Durante todos esos años, mis padres nunca vacilaron en su determinación de hacerme abrazar al clero, el mero pensamiento me llenó de temor. Me había interesado intensamente la electricidad bajo la influencia estimulante de mi profesor de Física, que era un hombre ingenioso y que a menudo demostraba los principios por medio de un aparato de su propia invención. Entre ellos, recuerdo un dispositivo en forma de una bombilla de giro libre, con recubrimientos de papel de estaño, que giraba rápidamente cuando se conectaba a una máquina estática. Es imposible para mí transmitir una idea adecuada de la intensidad de los sentimientos que experimenté al presenciar sus exposiciones de estos misteriosos fenómenos. Cada impresión produjo mil ecos en mi mente. Quería saber más sobre esta maravillosa fuerza; Ansiaba experimentar e investigar y me resigné a lo inevitable con dolor de corazón. Justo cuando estaba preparándome para el largo viaje a casa, recibí noticias de que mi padre deseaba que fuera a una expedición de tiro. Fue una petición extraña ya que siempre se había opuesto enérgicamente a este tipo de deporte. Pero unos días más tarde me enteré de que el cólera estaba en pleno apogeo en ese distrito y, aprovechando una oportunidad, volví a Gospic sin tener en cuenta los deseos de mis padres. Es increíble lo absolutamente ignorantes que eran las causas de este flagelo que visitó el país en intervalos de quince a veinte años. Pensaban que los agentes mortales se transmitían a través del aire y lo llenaban de olores acres y humo. Mientras tanto, bebían el agua infestada y morían en montones. Contraje la espantosa enfermedad el mismo día de mi llegada y aunque sobreviví a la crisis, me confinaron a la cama durante nueve meses con apenas capacidad para moverme. Mi energía estaba completamente agotada y por segunda vez me encontré en la puerta de la Muerte.

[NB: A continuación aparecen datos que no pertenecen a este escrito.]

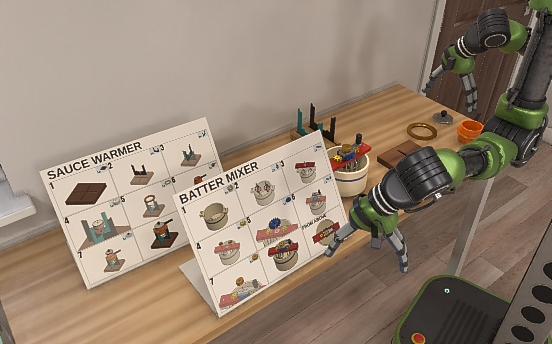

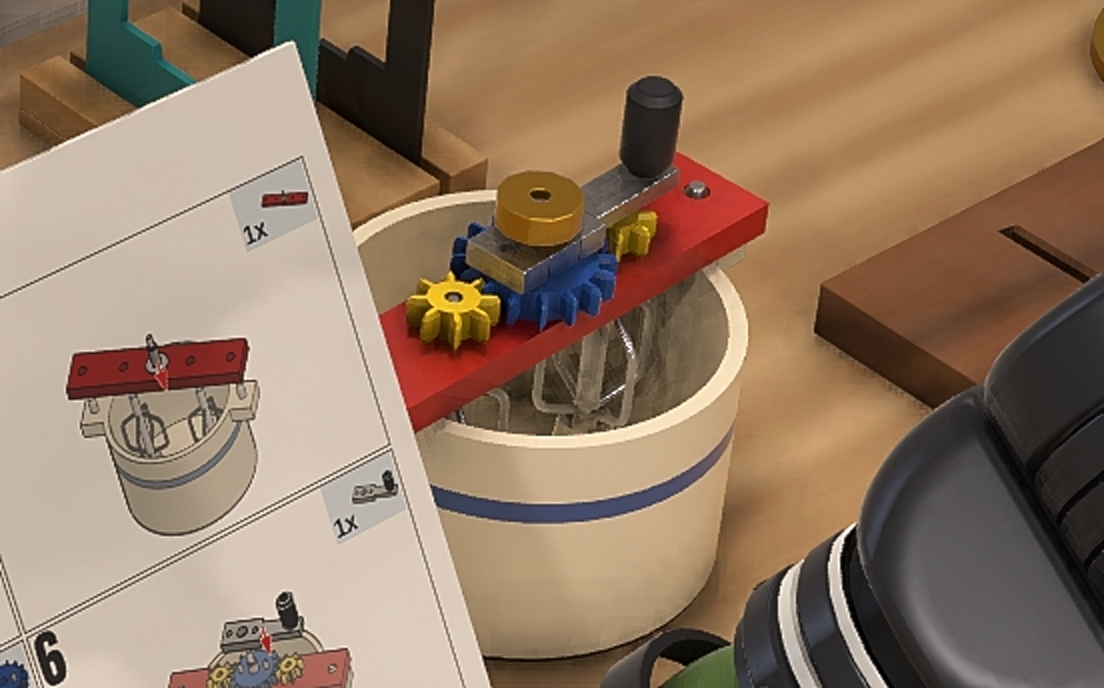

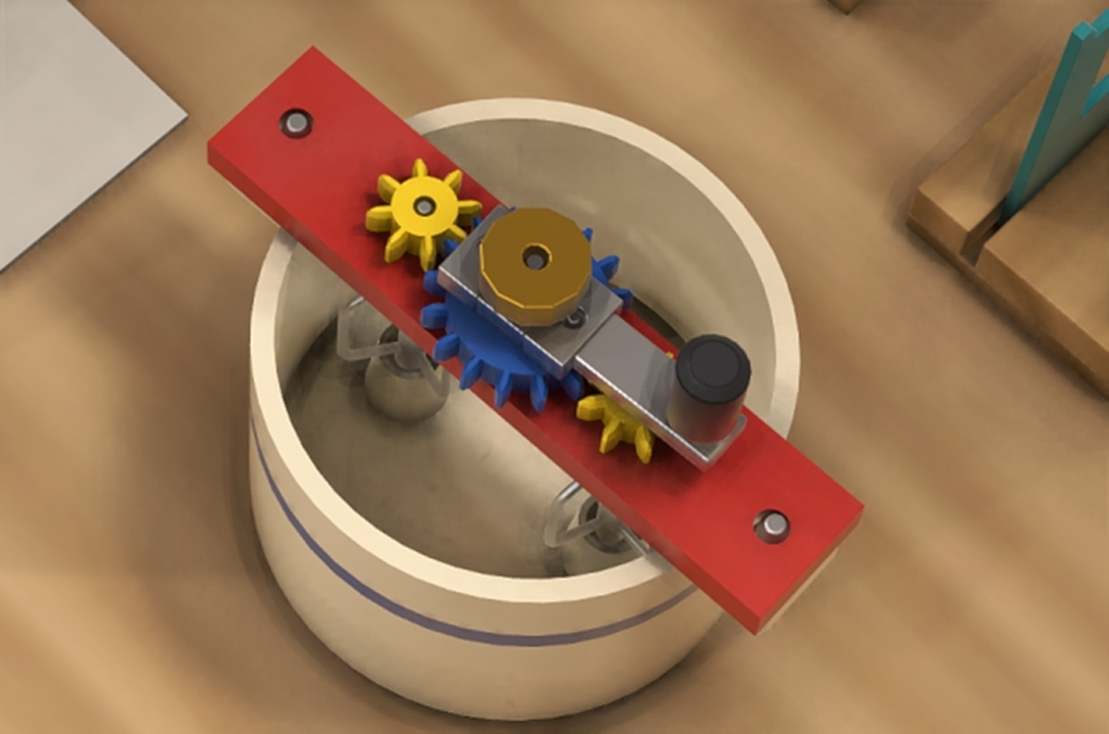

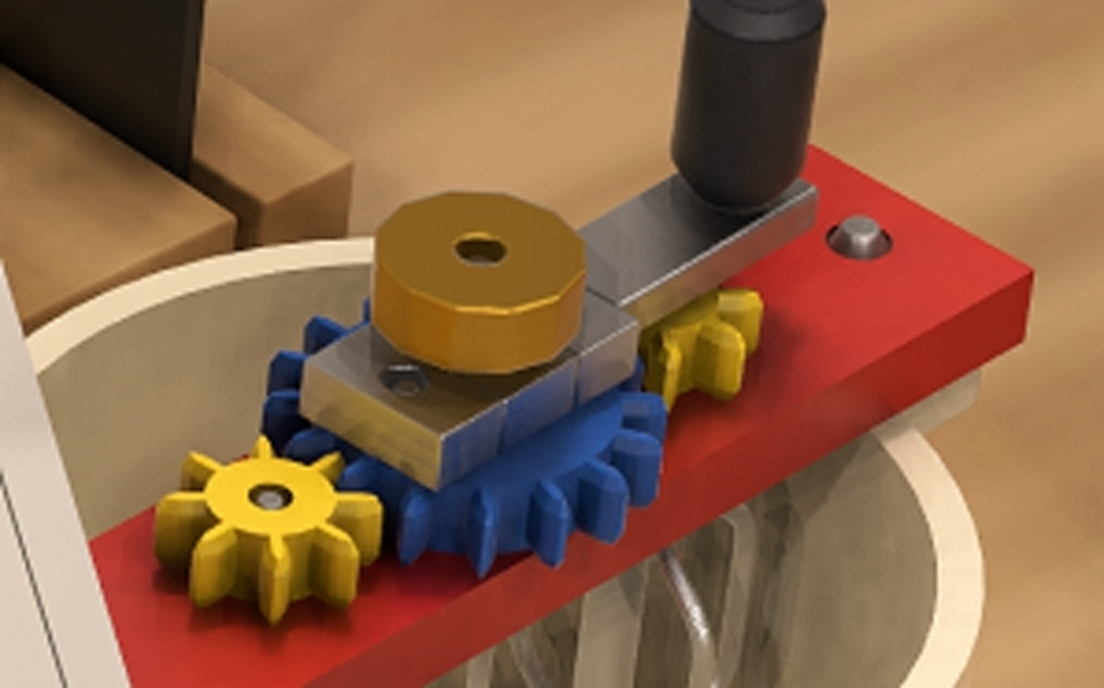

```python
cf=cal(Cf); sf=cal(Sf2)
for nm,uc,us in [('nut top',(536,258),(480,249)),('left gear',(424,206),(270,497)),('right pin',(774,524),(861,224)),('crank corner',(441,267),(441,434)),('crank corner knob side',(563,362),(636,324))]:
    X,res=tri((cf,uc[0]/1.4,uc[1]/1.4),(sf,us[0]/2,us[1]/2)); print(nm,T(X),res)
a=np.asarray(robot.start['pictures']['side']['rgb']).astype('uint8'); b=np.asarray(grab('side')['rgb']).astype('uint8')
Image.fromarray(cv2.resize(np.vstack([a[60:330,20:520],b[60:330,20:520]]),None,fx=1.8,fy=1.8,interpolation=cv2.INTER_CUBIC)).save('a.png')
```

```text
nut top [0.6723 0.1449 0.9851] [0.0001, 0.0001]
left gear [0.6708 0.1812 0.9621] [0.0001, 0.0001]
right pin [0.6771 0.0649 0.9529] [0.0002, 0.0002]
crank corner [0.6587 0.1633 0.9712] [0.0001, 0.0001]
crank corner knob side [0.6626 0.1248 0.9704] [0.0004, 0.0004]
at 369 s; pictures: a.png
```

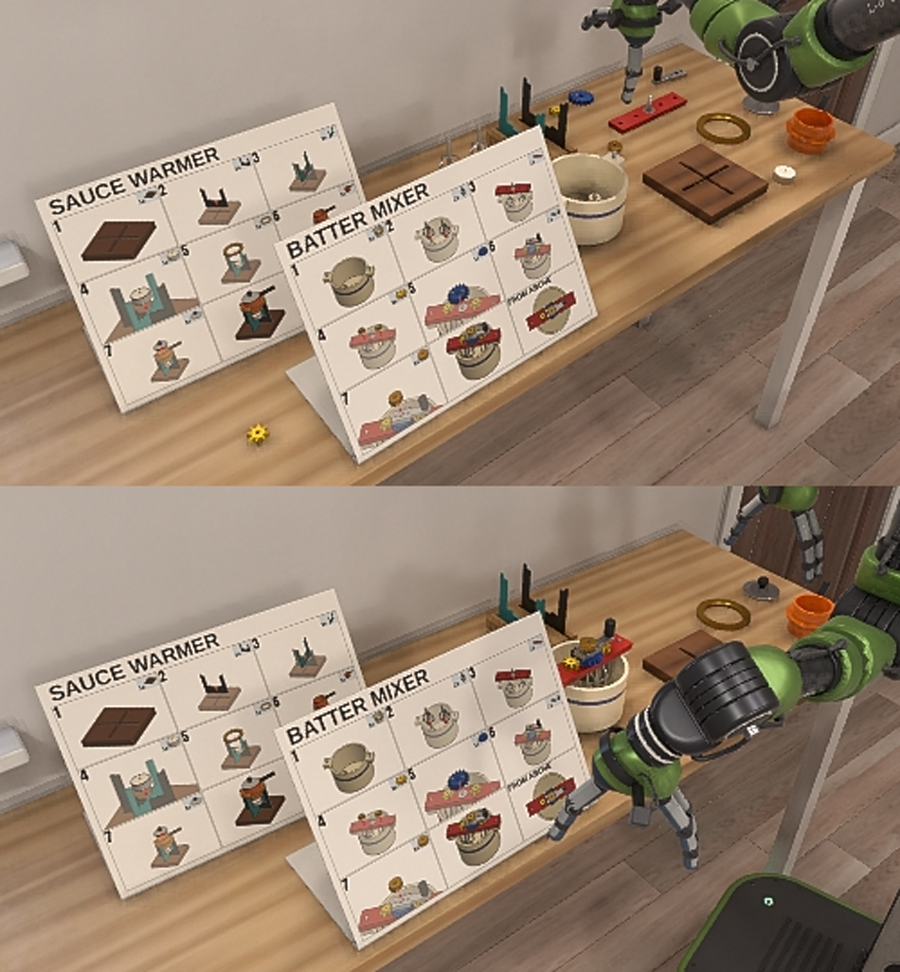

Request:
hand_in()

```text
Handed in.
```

En uno de los hechizos de hundimiento que se pensaba que era el último, mi padre entró corriendo a la habitación. Todavía veo su rostro pálido mientras trataba de animarme en tonos que desmintieran su seguridad. «Quizás», le dije, «puede que me vaya bien si me dejas estudiar ingeniería». «Irás a la mejor institución técnica del mundo», respondió solemnemente, y supe que lo decía en serio. Un gran peso desapareció de mi mente, pero el alivio habría llegado demasiado tarde si no hubiera sido por una cura maravillosa provocada por una amarga decocción de un frijol peculiar.
Me volví a la vida como otro Lázaro para el asombro total de todos.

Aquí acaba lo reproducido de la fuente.